Malaria is an important cause of maternal and perinatal morbidity and mortality [
1]. Pregnancy-associated malaria (PAM) is characterized by the accumulation of
Plasmodium falciparum-infected erythrocytes (PfIE) in placental intervillous spaces [
2]. The occurrence of low birth weight (LBW) is one of the main consequences of PAM and this is associated with a high risk of neonatal mortality. Approximately 100,000 children die annually in sub-Saharan Africa due to malaria-related LBW [
3].
In Benin, anti-malarial treatment policy has long been based on the use of chloroquine (CQ) as first-line and SP as second-line. CQ was also used in prophylaxis of malaria during pregnancy. However, decreased therapeutic efficacies of both CQ and SP prompted the change of the national anti-malarial drug policy in 2004 by the official withdrawal of CQ and SP in the treatment of uncomplicated malaria. As reported in many parts of the world sulphadoxine-pyrimethamine (SP) has been used extensively in the past for treatment and prophylaxis of falciparum malaria [
4]. One of the consequences is that the utility of SP in the treatment of malaria in sub-Saharan Africa has declined drastically in the last decade because of the emergence and spread of drug resistance of
P. falciparum. However, SP is still used for malaria prevention during pregnancy as intermittent preventive treatment in pregnancy (IPTp). The SP-IPTp regimen has been recommended by the World Health Organization (WHO) [
5] since 2004, and was adopted by Benin the same year. SP-IPTp regimen comprises the administration of at least two curative doses of SP starting in the second trimester of pregnancy (16 weeks of gestation) and ensuring a dose spacing interval of at least one month.
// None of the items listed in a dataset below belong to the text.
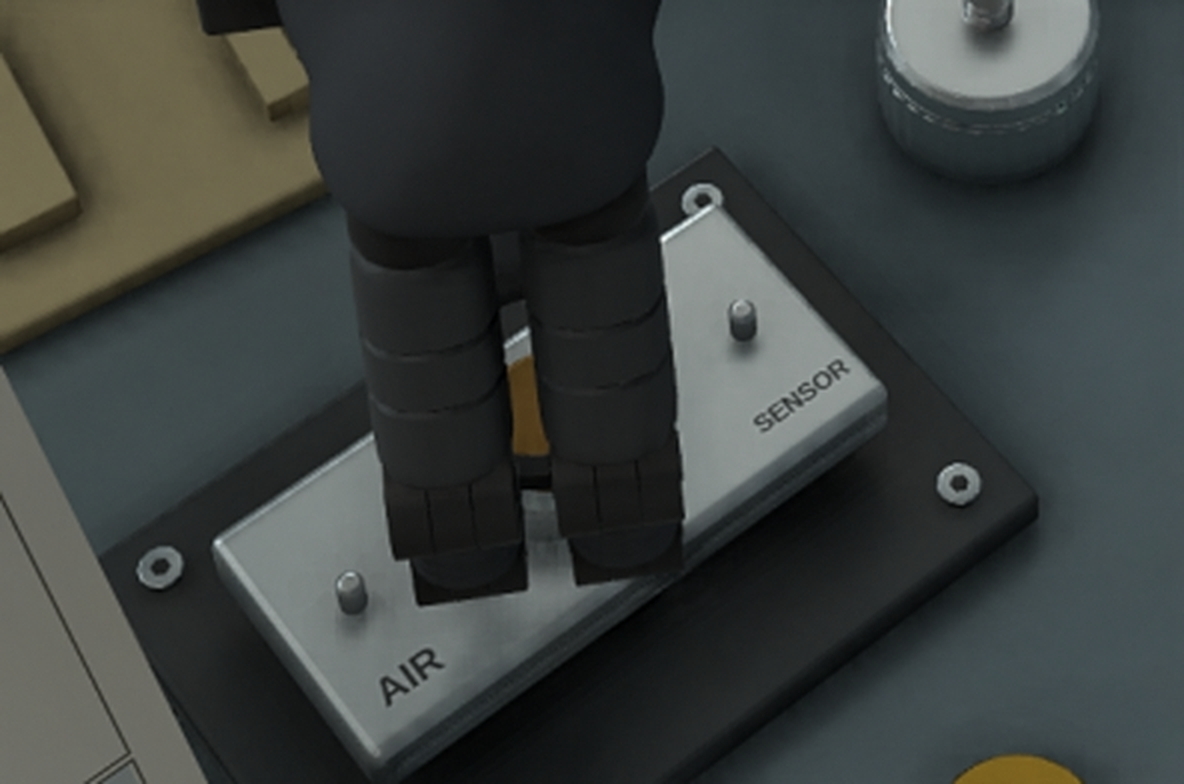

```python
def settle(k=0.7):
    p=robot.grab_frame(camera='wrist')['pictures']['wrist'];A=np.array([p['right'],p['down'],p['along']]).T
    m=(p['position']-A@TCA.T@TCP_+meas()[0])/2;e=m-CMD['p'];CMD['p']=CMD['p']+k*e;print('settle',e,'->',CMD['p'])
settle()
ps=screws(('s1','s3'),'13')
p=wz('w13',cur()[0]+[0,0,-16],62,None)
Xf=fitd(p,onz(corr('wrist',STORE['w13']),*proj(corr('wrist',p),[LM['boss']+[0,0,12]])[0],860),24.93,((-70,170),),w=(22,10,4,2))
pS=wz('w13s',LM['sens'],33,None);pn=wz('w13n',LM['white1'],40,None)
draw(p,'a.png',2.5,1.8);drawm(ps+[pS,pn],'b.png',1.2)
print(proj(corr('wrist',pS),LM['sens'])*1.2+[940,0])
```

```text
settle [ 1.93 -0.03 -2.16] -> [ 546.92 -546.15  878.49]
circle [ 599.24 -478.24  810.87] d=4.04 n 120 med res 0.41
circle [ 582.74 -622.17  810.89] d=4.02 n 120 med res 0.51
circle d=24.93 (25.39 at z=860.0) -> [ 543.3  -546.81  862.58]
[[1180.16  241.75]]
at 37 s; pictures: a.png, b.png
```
SP continues to be the drug of choice for IPTp both because it is safe, easy to administer, and because a single treatment dose has long-lasting prophylactic effect (up to 60 days) [
6,
7]. SP efficacy is dependent on the number of mutations accumulated in the genes encoding the
P. falciparum enzymes dihydrofolate reductase (DHFR) and dihydropteroate synthase (DHPS) [
8,
9]. Single nucleotide polymorphisms (SNPs) in the
pfdhfr gene, at codons 51, 59, 108, and 164, and in the
pfdhps gene, at codons 436, 437, 540, 581, and 613 are associated with
in vitro resistance to pyrimethamine and sulphadoxine, respectively [
10‐
12]. Parasite resistance to SP
in vivo is largely associated with a triple mutation in
pfdhfr (resulting in amino acid changes; N51I, C59R and S108N) coupled with a double mutation in
pfdhps (A437G, K540E) [
13‐
15]. Such
P. falciparum parasites carrying quintuple mutations (triple
pfdhfr with double
pfdhps mutations) are highly prevalent in East Africa [
16,
17], but rare in West Africa [
18], including Benin where a study from 2003 to 2005 showed that the most prevalent haplotype (85%) was the quadruple (triple
pfdhfr, single
pfdhps) mutant [
19]. Although SP shows poor efficacy in children infected with quintuple mutant parasites, IPTp with SP seems to remain effective in preventing the adverse consequences of malaria on maternal and foetal outcomes in areas where a high proportion of
P. falciparum parasites carry these quintuple mutations [
20,
21].
From 2005 to 2007, a study in southern Benin [
22] showed that the proportion of parasites carrying quadruple
pfdhfr/
pfdhps mutations during pregnancy was constantly above 80% whilst no quintuple mutants were detected. Recently, a prospective cohort study (STOPPAM) on ~1,000 pregnant women in south-western Benin, four years after the change of malaria treatment policy in Benin was conducted. A subset of samples collected during the follow up were used to assess the prevalence and possible selection of molecular markers of SP resistance in the
pfdhfr and
pfdhps genes present at different gestational ages, and to characterize recurrent infections in the context of SP-IPTp.